Si dimette il ministro dell'Interno iracheno dopo critiche di Bremer
Le forze della coalizione non hanno il controllo di Najaf e Kut dove i miliziani sciiti hanno occupato gli edifici più importanti
La vignetta di Vauro sul Corriere della Sera di oggi
BAGDAD - Domani si celebra l’anniversario della caduta di Saddam Hussein, ma in Iraq la guerra non sembra finita. Si combatte a Baghdad, Fallujah, Najaf, Baqouba, Diwaniya, Ramadi. E il ministro dell'interno iracheno, Nouri Badran, ha annunciato di essersi dimesso per le critiche espresse dall'amministratore americano in Iraq, Paul Bremer, al suo ministero.
MARINE UCCISO - Un soldato americano è stato ucciso oggi in un attacco contro un convoglio. Lo hanno reso noto fonti militari americane. Un altro è morto ieri e uno è rimasto ferito in scontri con ribelli vicino a Balad, a nord di Baghdad. La tensione è altissima nella capitale, con carri armati che pattugliano le zone sciite, dove da domenica sono morti circa 60 iracheni e sette soldati Usa.
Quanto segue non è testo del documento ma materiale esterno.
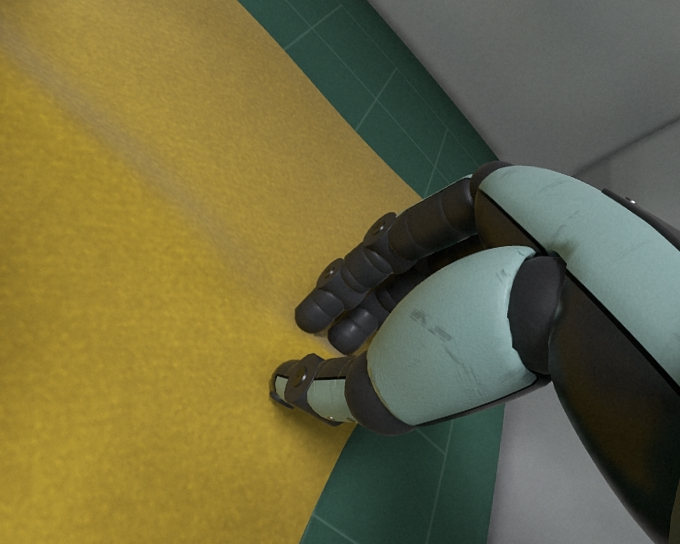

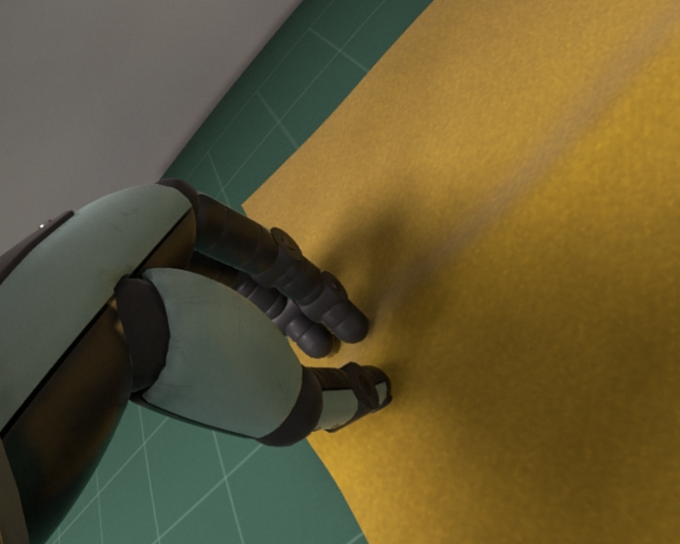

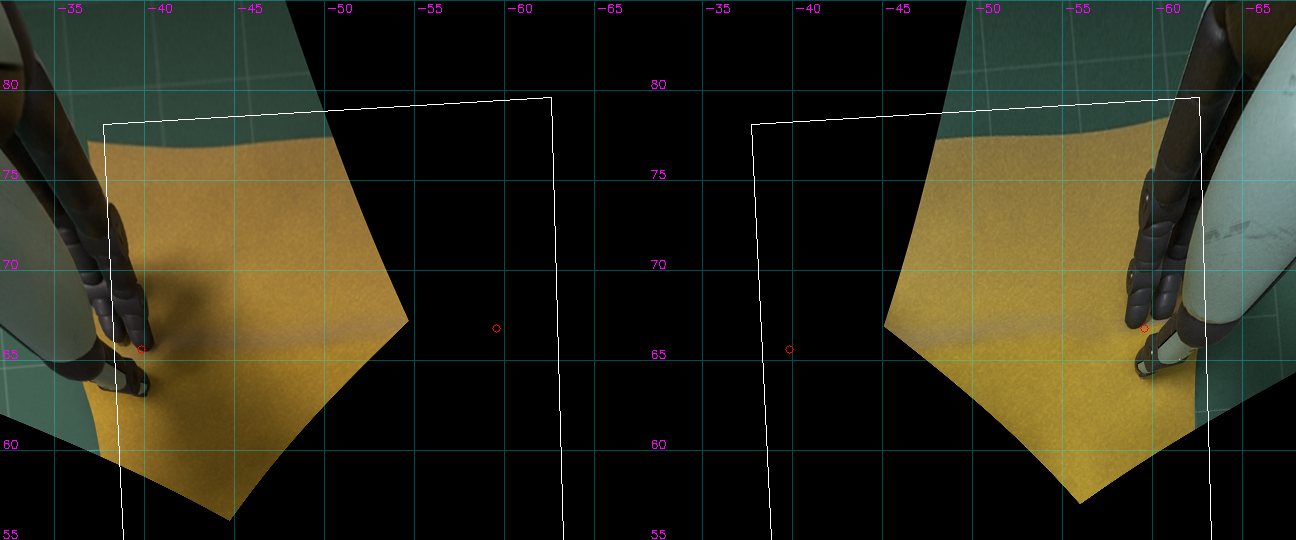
DUE FRONTI APERTI - Negli ultimi giorni combattimenti e attentati si sono intensificati in tutto l'Iraq. Il conflitto divampa infatti sui due fronti del Paese, nel Nord sunnita e nel Sud sciita, con un bilancio di oltre 35 morti per la coalizione in quattro giorni e oltre duecento iracheni.
"NON CONTROLLIAMO DUE CITTA'" - Le forze della coalizione non hanno il controllo di Najaf e Kut dove i miliziani sciiti hanno occupato gli edifici più importanti nel centro della città. Lo ha riferito oggi il generale capo americano in Iraq, Ricardo Sanchez. Il generale ha detto che i miliziani del leader sciita al Sadr occupano uffici governativi nel centro di Najaf, controllando la città santa. Il contingente spagnolo, che è assegnato alla città, si è ritirato nella base alla periferia. Secondo il generale, gli uomini dell'Esercito Mehdi, di Sadr, sono circa 6.000 in tutto il paese e hanno «un pò di esperienza militare». Fra loro ci sono alcuni «stranieri».
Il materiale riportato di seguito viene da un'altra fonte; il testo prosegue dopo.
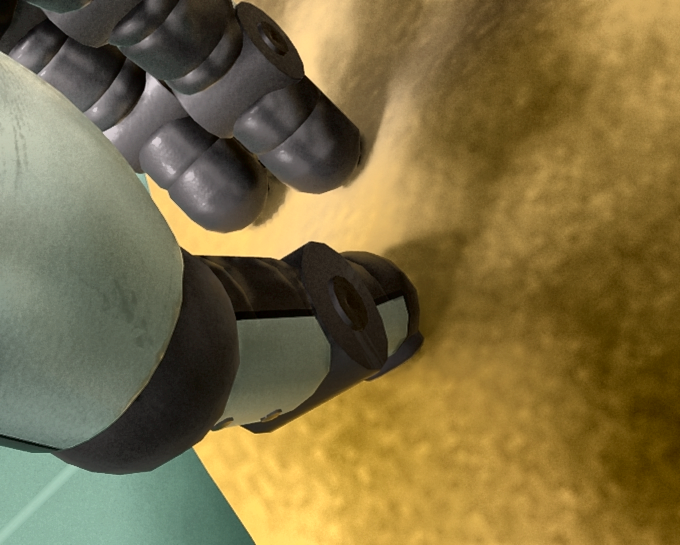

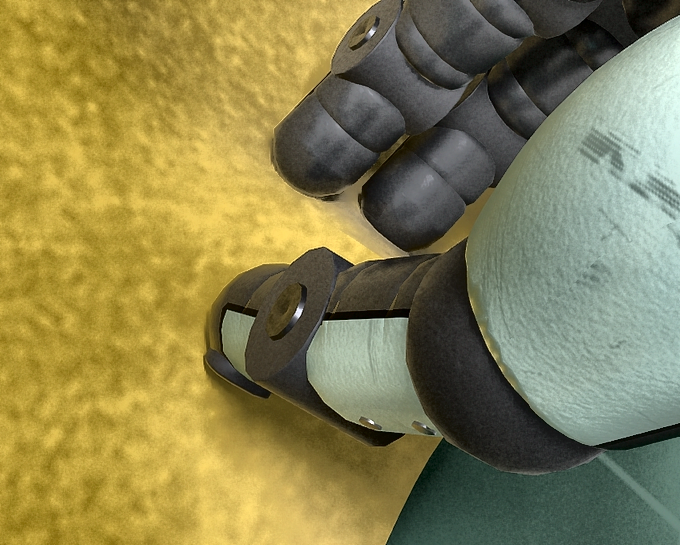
ESPLOSIONI A BAGDAD - Forti esplosioni si sono udite nel pomeriggio in tutto il centro di Baghdad. Ne hanno dato notizia testimoni. Sempre stamattina una forte esplosione ha scosso la parte occidentale della capitale riachena dove si trova il quartier generale delle forze della coalizione e dell'Autorità provvisoria che amministra temporaneamente il Paese. Lo scoppio non ha fatto vittime ed è stato provocato da un ordigno collocato sul bordo di una strada nella parte occidentale della capitale irachena. Lo ha riferito la polizia irachena, che ha bloccato la zona nel timore che possa verificarsi una seconda esplosione.
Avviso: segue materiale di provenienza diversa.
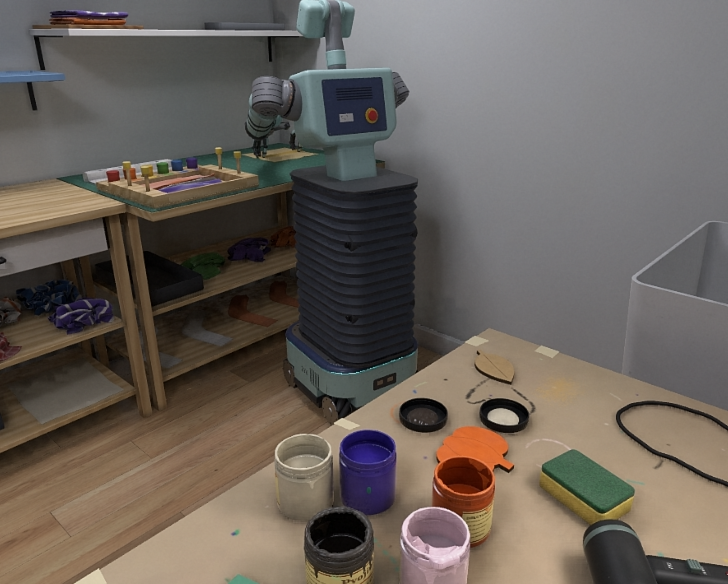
ATTACCO AL CONTINGENTE GIAPPONESE - Per la prima volta anche il piccolo contingente giapponese in Iraq sarebbe finito sotto attacco: nella notte almeno tre distinte esplosioni sono risuonate nei pressi della base nipponica a Samawa, nel sud del Paese e, secondo fonti ministeriali riservate a Tokyo, all'esterno della struttura sarebbe anche stato rinvenuto un proiettile di mortaio. Un portavoce dell'Agenzia di Difesa, da cui dipendono le Forze Armate, ha inoltre annunciato la sospensione temporanea di tutte le iniziative affidate alle truppe, peraltro a carattere esclusivamente umanitario.
FALLUJA - Le forze americane hanno lanciato ieri bombe e razzi verso una moschea a Falluja, città sunnita a nord di Bagdad, e sostengono di aver ucciso 40 guerriglieri che avevano trovato rifugio nel luogo di culto e da lì sparato un razzo anticarro contro i soldati Usa. Il direttore del principale ospedale della città parla di un numero di vittime variabile tra 280 e 300, con almeno 400 feriti.
I marines americani hanno dato vita anche a un'importante operazione per sedare i rivoltosi nella città sunnita di Ramadi.